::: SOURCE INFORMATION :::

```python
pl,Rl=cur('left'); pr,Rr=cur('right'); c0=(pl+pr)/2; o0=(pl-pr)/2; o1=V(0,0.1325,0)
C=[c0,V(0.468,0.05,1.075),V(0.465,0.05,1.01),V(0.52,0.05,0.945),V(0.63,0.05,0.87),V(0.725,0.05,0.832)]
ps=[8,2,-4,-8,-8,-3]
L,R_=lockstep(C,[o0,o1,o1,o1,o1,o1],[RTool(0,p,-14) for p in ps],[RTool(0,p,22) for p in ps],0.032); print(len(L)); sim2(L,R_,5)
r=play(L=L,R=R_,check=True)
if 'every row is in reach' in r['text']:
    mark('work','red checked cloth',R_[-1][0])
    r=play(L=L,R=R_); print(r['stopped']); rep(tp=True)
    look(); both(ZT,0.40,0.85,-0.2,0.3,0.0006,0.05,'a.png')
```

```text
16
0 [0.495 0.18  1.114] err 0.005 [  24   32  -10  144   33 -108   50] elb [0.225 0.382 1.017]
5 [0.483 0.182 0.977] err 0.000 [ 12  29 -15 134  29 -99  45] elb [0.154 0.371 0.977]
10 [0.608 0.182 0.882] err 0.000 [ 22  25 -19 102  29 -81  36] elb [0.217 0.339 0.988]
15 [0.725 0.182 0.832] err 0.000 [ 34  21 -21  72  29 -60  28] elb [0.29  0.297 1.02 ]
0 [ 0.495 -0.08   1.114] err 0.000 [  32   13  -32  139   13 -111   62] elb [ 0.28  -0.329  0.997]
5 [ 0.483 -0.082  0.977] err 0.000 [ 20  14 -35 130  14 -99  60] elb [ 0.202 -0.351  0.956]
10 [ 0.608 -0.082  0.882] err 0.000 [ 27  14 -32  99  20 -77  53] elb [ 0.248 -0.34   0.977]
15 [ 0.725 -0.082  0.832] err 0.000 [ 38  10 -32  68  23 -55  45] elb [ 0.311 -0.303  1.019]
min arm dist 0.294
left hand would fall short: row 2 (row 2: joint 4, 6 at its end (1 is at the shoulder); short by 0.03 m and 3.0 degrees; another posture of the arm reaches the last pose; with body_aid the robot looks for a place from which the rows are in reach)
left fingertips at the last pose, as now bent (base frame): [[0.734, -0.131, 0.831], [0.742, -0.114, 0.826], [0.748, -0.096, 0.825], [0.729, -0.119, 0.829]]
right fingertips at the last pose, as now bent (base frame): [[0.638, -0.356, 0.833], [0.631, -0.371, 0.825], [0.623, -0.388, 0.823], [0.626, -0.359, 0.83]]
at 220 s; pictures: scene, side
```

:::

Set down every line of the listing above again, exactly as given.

```python
pl,Rl=cur('left'); pr,Rr=cur('right'); c0=(pl+pr)/2; o0=(pl-pr)/2; o1=V(0,0.1325,0)
C=[c0,V(0.468,0.05,1.075),V(0.465,0.05,1.01),V(0.52,0.05,0.945),V(0.63,0.05,0.87),V(0.725,0.05,0.832)]
ps=[8,2,-4,-8,-8,-3]
L,R_=lockstep(C,[o0,o1,o1,o1,o1,o1],[RTool(0,p,-14) for p in ps],[RTool(0,p,22) for p in ps],0.032); print(len(L)); sim2(L,R_,5)
r=play(L=L,R=R_,check=True)
if 'every row is in reach' in r['text']:
    mark('work','red checked cloth',R_[-1][0])
    r=play(L=L,R=R_); print(r['stopped']); rep(tp=True)
    look(); both(ZT,0.40,0.85,-0.2,0.3,0.0006,0.05,'a.png')
```

```text
16
0 [0.495 0.18  1.114] err 0.005 [  24   32  -10  144   33 -108   50] elb [0.225 0.382 1.017]
5 [0.483 0.182 0.977] err 0.000 [ 12  29 -15 134  29 -99  45] elb [0.154 0.371 0.977]
10 [0.608 0.182 0.882] err 0.000 [ 22  25 -19 102  29 -81  36] elb [0.217 0.339 0.988]
15 [0.725 0.182 0.832] err 0.000 [ 34  21 -21  72  29 -60  28] elb [0.29  0.297 1.02 ]
0 [ 0.495 -0.08   1.114] err 0.000 [  32   13  -32  139   13 -111   62] elb [ 0.28  -0.329  0.997]
5 [ 0.483 -0.082  0.977] err 0.000 [ 20  14 -35 130  14 -99  60] elb [ 0.202 -0.351  0.956]
10 [ 0.608 -0.082  0.882] err 0.000 [ 27  14 -32  99  20 -77  53] elb [ 0.248 -0.34   0.977]
15 [ 0.725 -0.082  0.832] err 0.000 [ 38  10 -32  68  23 -55  45] elb [ 0.311 -0.303  1.019]
min arm dist 0.294
left hand would fall short: row 2 (row 2: joint 4, 6 at its end (1 is at the shoulder); short by 0.03 m and 3.0 degrees; another posture of the arm reaches the last pose; with body_aid the robot looks for a place from which the rows are in reach)
left fingertips at the last pose, as now bent (base frame): [[0.734, -0.131, 0.831], [0.742, -0.114, 0.826], [0.748, -0.096, 0.825], [0.729, -0.119, 0.829]]
right fingertips at the last pose, as now bent (base frame): [[0.638, -0.356, 0.833], [0.631, -0.371, 0.825], [0.623, -0.388, 0.823], [0.626, -0.359, 0.83]]
at 220 s; pictures: scene, side
```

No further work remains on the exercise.